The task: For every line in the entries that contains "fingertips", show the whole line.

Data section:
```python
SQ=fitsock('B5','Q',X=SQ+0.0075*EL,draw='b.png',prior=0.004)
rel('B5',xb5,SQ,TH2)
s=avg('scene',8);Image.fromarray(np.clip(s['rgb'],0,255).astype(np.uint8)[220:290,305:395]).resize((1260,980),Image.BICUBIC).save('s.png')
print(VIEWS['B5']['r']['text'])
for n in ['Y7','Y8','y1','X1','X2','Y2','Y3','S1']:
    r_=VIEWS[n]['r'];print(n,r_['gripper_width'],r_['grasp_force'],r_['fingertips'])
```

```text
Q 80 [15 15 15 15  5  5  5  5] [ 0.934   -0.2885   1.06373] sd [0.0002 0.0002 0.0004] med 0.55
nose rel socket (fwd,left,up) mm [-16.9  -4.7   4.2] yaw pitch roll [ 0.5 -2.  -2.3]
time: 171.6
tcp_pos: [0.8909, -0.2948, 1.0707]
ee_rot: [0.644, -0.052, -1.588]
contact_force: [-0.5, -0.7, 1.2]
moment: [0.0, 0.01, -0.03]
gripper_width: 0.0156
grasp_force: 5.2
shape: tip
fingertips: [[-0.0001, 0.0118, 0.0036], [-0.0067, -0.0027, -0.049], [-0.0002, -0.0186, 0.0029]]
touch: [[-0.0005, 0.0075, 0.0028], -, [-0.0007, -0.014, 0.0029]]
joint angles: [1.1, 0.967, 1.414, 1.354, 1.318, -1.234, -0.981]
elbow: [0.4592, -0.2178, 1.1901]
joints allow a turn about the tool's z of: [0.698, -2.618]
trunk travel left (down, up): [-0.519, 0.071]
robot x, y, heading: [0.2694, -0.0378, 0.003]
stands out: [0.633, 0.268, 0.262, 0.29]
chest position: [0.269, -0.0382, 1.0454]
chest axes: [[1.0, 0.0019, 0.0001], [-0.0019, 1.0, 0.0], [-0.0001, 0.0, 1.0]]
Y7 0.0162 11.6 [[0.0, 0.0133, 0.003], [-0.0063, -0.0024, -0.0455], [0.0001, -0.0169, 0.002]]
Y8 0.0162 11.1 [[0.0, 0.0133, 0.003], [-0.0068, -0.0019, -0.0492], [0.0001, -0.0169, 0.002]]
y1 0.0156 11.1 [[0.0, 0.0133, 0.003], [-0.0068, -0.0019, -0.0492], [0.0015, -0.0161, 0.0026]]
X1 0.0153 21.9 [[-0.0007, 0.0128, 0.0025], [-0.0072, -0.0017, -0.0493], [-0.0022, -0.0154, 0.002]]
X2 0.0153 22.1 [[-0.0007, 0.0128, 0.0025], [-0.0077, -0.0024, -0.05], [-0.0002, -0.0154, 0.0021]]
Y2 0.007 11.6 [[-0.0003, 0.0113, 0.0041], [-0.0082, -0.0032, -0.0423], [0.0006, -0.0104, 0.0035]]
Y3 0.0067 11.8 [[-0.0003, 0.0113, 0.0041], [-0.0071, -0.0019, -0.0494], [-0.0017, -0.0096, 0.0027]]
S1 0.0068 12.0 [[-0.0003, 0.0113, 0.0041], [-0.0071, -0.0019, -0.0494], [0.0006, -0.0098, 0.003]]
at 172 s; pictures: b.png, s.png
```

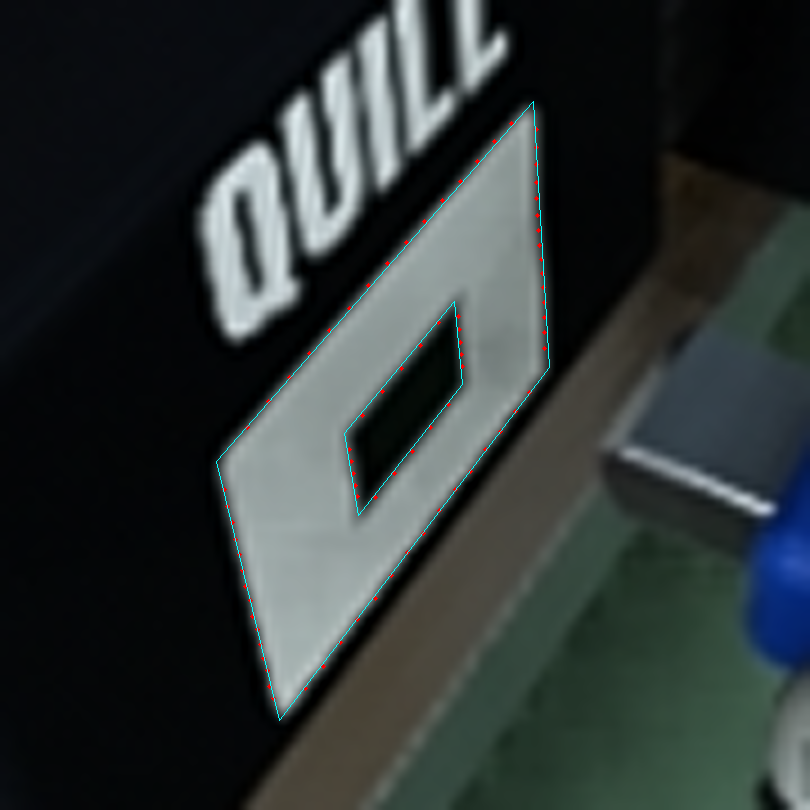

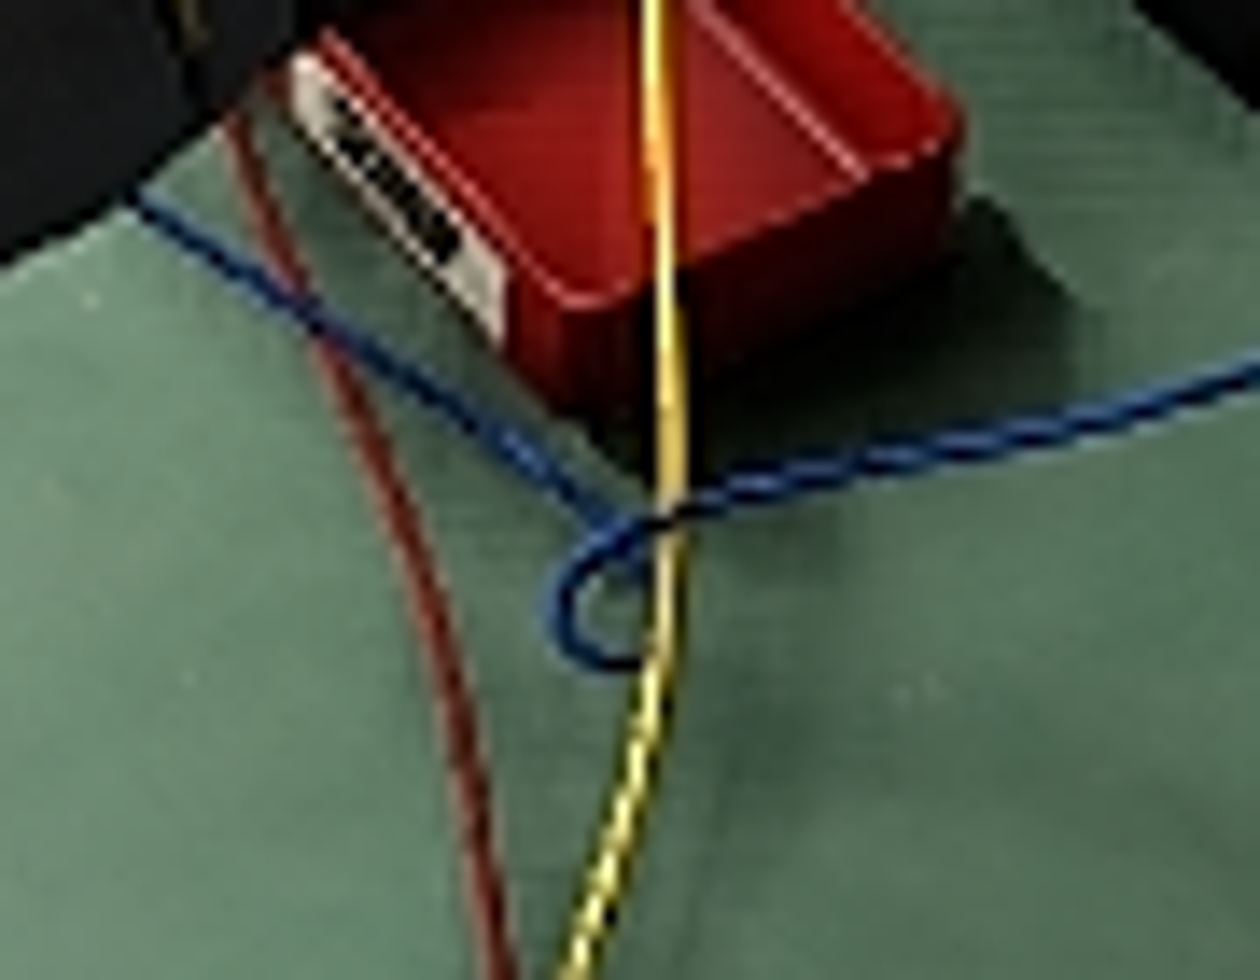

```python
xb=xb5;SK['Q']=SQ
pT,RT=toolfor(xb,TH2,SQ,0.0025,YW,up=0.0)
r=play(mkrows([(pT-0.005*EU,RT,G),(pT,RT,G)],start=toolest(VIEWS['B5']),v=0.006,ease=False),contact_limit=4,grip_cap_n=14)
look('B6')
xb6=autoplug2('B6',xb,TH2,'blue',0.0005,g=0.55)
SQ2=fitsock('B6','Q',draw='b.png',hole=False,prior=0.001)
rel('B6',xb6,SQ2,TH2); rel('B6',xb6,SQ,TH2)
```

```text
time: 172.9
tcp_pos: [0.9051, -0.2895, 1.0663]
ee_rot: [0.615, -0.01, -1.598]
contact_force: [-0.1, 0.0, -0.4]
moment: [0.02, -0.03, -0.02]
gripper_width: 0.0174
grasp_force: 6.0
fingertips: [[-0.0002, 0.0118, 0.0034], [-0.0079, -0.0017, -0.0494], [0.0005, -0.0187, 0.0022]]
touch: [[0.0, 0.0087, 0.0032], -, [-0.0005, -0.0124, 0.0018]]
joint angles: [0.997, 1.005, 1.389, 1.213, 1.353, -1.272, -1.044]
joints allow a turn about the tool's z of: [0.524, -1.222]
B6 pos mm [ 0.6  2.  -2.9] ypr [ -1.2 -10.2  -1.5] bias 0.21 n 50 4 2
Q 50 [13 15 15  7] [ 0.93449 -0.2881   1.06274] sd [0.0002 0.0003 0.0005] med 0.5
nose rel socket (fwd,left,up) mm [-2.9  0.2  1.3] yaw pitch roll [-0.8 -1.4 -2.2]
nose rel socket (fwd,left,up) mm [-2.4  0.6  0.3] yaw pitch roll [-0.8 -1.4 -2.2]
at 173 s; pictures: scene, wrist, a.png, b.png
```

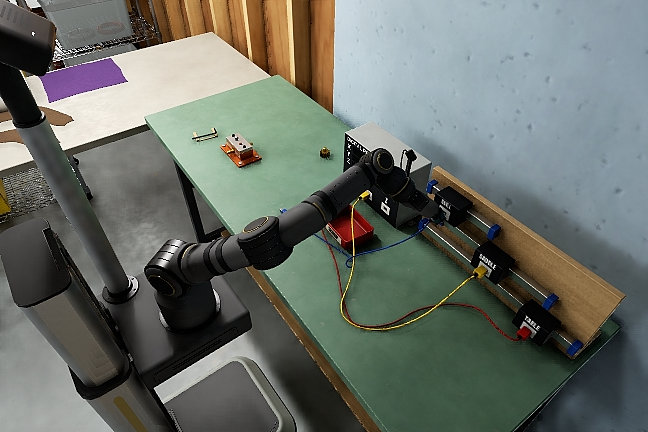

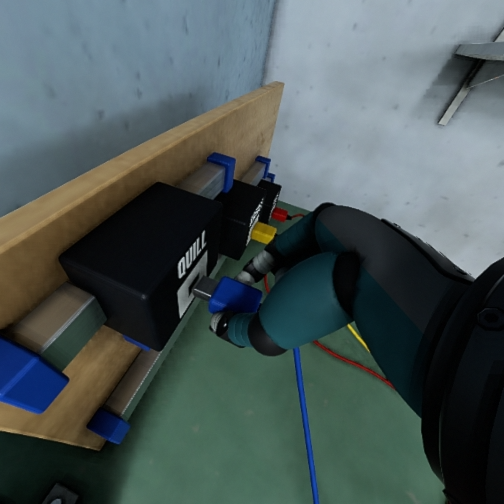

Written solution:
    r_=VIEWS[n]['r'];print(n,r_['gripper_width'],r_['grasp_force'],r_['fingertips'])
fingertips: [[-0.0001, 0.0118, 0.0036], [-0.0067, -0.0027, -0.049], [-0.0002, -0.0186, 0.0029]]
fingertips: [[-0.0002, 0.0118, 0.0034], [-0.0079, -0.0017, -0.0494], [0.0005, -0.0187, 0.0022]]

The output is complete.